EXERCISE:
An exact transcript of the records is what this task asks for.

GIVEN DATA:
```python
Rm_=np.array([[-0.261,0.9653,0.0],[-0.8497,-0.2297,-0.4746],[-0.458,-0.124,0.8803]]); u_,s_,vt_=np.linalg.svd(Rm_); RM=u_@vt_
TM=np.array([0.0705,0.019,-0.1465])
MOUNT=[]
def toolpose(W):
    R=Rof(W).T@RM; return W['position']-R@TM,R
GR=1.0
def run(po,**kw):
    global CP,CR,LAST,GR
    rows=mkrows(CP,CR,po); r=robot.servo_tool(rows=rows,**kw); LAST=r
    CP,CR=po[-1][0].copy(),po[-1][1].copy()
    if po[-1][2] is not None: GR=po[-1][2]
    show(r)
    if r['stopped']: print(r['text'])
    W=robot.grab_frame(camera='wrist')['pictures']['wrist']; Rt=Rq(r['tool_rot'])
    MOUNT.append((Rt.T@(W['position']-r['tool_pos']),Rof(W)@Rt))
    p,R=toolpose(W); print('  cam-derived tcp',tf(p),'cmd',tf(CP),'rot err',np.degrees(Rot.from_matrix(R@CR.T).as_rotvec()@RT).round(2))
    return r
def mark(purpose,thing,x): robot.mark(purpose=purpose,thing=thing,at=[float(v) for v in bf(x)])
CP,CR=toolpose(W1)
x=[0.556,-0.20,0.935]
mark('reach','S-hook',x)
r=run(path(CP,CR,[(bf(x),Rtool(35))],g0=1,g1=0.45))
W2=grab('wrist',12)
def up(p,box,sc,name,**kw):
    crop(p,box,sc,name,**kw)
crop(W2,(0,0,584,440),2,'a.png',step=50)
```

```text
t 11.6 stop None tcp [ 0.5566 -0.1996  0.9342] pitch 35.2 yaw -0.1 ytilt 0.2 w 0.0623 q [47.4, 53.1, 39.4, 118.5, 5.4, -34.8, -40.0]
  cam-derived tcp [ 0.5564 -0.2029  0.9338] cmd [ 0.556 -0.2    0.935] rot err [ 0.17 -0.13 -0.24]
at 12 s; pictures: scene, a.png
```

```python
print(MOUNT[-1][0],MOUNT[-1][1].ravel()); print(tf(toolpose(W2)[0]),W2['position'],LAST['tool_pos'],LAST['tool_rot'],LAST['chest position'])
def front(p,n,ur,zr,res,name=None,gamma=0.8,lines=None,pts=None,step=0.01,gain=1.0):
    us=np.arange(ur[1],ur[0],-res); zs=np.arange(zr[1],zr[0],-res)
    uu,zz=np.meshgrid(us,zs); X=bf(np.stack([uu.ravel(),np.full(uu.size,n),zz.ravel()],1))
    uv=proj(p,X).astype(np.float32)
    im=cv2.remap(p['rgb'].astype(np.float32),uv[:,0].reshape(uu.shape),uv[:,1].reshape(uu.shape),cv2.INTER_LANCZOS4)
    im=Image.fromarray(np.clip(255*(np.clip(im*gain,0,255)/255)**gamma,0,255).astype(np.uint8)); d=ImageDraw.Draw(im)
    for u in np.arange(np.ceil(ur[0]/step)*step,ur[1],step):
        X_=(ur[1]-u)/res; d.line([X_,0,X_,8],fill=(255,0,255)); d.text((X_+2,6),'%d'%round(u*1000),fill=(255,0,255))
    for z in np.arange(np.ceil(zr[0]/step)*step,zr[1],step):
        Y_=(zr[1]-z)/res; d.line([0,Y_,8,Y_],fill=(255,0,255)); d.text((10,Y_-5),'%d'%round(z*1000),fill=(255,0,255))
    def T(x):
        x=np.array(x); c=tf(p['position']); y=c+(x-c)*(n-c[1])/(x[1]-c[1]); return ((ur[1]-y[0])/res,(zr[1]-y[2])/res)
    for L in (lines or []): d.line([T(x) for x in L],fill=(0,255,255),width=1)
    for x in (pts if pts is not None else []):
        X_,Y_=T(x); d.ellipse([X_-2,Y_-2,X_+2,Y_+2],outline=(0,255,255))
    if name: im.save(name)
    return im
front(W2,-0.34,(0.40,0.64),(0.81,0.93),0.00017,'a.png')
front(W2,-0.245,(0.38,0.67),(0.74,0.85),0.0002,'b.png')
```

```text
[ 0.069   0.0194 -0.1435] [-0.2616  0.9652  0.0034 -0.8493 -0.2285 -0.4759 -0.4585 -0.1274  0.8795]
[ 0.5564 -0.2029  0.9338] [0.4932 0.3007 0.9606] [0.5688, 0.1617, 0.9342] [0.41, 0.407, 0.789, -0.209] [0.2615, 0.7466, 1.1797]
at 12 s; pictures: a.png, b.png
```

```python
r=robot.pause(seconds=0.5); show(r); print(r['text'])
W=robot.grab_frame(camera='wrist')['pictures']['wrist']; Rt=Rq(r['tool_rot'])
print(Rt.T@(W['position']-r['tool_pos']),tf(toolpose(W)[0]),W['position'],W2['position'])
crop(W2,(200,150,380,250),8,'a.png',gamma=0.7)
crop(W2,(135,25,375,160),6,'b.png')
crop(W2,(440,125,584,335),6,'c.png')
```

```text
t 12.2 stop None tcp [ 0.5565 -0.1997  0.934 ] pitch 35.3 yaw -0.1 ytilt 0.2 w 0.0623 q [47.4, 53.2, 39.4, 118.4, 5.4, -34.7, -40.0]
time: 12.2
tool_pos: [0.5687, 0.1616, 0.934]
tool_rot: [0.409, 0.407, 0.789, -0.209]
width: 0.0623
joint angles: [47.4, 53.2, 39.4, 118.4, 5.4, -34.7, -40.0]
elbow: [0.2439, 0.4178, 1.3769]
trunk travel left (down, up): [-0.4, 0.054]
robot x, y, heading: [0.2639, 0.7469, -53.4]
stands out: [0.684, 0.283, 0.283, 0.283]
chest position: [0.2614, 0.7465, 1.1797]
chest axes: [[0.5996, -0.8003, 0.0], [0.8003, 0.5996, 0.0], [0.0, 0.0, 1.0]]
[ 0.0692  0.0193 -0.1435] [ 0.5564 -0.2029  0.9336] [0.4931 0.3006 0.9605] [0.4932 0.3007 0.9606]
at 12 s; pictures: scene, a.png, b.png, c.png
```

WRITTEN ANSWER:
```python
Rm_=np.array([[-0.261,0.9653,0.0],[-0.8497,-0.2297,-0.4746],[-0.458,-0.124,0.8803]]); u_,s_,vt_=np.linalg.svd(Rm_); RM=u_@vt_
TM=np.array([0.0705,0.019,-0.1465])
MOUNT=[]
def toolpose(W):
    R=Rof(W).T@RM; return W['position']-R@TM,R
GR=1.0
def run(po,**kw):
    global CP,CR,LAST,GR
    rows=mkrows(CP,CR,po); r=robot.servo_tool(rows=rows,**kw); LAST=r
    CP,CR=po[-1][0].copy(),po[-1][1].copy()
    if po[-1][2] is not None: GR=po[-1][2]
    show(r)
    if r['stopped']: print(r['text'])
    W=robot.grab_frame(camera='wrist')['pictures']['wrist']; Rt=Rq(r['tool_rot'])
    MOUNT.append((Rt.T@(W['position']-r['tool_pos']),Rof(W)@Rt))
    p,R=toolpose(W); print('  cam-derived tcp',tf(p),'cmd',tf(CP),'rot err',np.degrees(Rot.from_matrix(R@CR.T).as_rotvec()@RT).round(2))
    return r
def mark(purpose,thing,x): robot.mark(purpose=purpose,thing=thing,at=[float(v) for v in bf(x)])
CP,CR=toolpose(W1)
x=[0.556,-0.20,0.935]
mark('reach','S-hook',x)
r=run(path(CP,CR,[(bf(x),Rtool(35))],g0=1,g1=0.45))
W2=grab('wrist',12)
def up(p,box,sc,name,**kw):
    crop(p,box,sc,name,**kw)
crop(W2,(0,0,584,440),2,'a.png',step=50)
```

```text
t 11.6 stop None tcp [ 0.5566 -0.1996  0.9342] pitch 35.2 yaw -0.1 ytilt 0.2 w 0.0623 q [47.4, 53.1, 39.4, 118.5, 5.4, -34.8, -40.0]
  cam-derived tcp [ 0.5564 -0.2029  0.9338] cmd [ 0.556 -0.2    0.935] rot err [ 0.17 -0.13 -0.24]
at 12 s; pictures: scene, a.png
```

```python
print(MOUNT[-1][0],MOUNT[-1][1].ravel()); print(tf(toolpose(W2)[0]),W2['position'],LAST['tool_pos'],LAST['tool_rot'],LAST['chest position'])
def front(p,n,ur,zr,res,name=None,gamma=0.8,lines=None,pts=None,step=0.01,gain=1.0):
    us=np.arange(ur[1],ur[0],-res); zs=np.arange(zr[1],zr[0],-res)
    uu,zz=np.meshgrid(us,zs); X=bf(np.stack([uu.ravel(),np.full(uu.size,n),zz.ravel()],1))
    uv=proj(p,X).astype(np.float32)
    im=cv2.remap(p['rgb'].astype(np.float32),uv[:,0].reshape(uu.shape),uv[:,1].reshape(uu.shape),cv2.INTER_LANCZOS4)
    im=Image.fromarray(np.clip(255*(np.clip(im*gain,0,255)/255)**gamma,0,255).astype(np.uint8)); d=ImageDraw.Draw(im)
    for u in np.arange(np.ceil(ur[0]/step)*step,ur[1],step):
        X_=(ur[1]-u)/res; d.line([X_,0,X_,8],fill=(255,0,255)); d.text((X_+2,6),'%d'%round(u*1000),fill=(255,0,255))
    for z in np.arange(np.ceil(zr[0]/step)*step,zr[1],step):
        Y_=(zr[1]-z)/res; d.line([0,Y_,8,Y_],fill=(255,0,255)); d.text((10,Y_-5),'%d'%round(z*1000),fill=(255,0,255))
    def T(x):
        x=np.array(x); c=tf(p['position']); y=c+(x-c)*(n-c[1])/(x[1]-c[1]); return ((ur[1]-y[0])/res,(zr[1]-y[2])/res)
    for L in (lines or []): d.line([T(x) for x in L],fill=(0,255,255),width=1)
    for x in (pts if pts is not None else []):
        X_,Y_=T(x); d.ellipse([X_-2,Y_-2,X_+2,Y_+2],outline=(0,255,255))
    if name: im.save(name)
    return im
front(W2,-0.34,(0.40,0.64),(0.81,0.93),0.00017,'a.png')
front(W2,-0.245,(0.38,0.67),(0.74,0.85),0.0002,'b.png')
```

```text
[ 0.069   0.0194 -0.1435] [-0.2616  0.9652  0.0034 -0.8493 -0.2285 -0.4759 -0.4585 -0.1274  0.8795]
[ 0.5564 -0.2029  0.9338] [0.4932 0.3007 0.9606] [0.5688, 0.1617, 0.9342] [0.41, 0.407, 0.789, -0.209] [0.2615, 0.7466, 1.1797]
at 12 s; pictures: a.png, b.png
```

```python
r=robot.pause(seconds=0.5); show(r); print(r['text'])
W=robot.grab_frame(camera='wrist')['pictures']['wrist']; Rt=Rq(r['tool_rot'])
print(Rt.T@(W['position']-r['tool_pos']),tf(toolpose(W)[0]),W['position'],W2['position'])
crop(W2,(200,150,380,250),8,'a.png',gamma=0.7)
crop(W2,(135,25,375,160),6,'b.png')
crop(W2,(440,125,584,335),6,'c.png')
```

```text
t 12.2 stop None tcp [ 0.5565 -0.1997  0.934 ] pitch 35.3 yaw -0.1 ytilt 0.2 w 0.0623 q [47.4, 53.2, 39.4, 118.4, 5.4, -34.7, -40.0]
time: 12.2
tool_pos: [0.5687, 0.1616, 0.934]
tool_rot: [0.409, 0.407, 0.789, -0.209]
width: 0.0623
joint angles: [47.4, 53.2, 39.4, 118.4, 5.4, -34.7, -40.0]
elbow: [0.2439, 0.4178, 1.3769]
trunk travel left (down, up): [-0.4, 0.054]
robot x, y, heading: [0.2639, 0.7469, -53.4]
stands out: [0.684, 0.283, 0.283, 0.283]
chest position: [0.2614, 0.7465, 1.1797]
chest axes: [[0.5996, -0.8003, 0.0], [0.8003, 0.5996, 0.0], [0.0, 0.0, 1.0]]
[ 0.0692  0.0193 -0.1435] [ 0.5564 -0.2029  0.9336] [0.4931 0.3006 0.9605] [0.4932 0.3007 0.9606]
at 12 s; pictures: scene, a.png, b.png, c.png
```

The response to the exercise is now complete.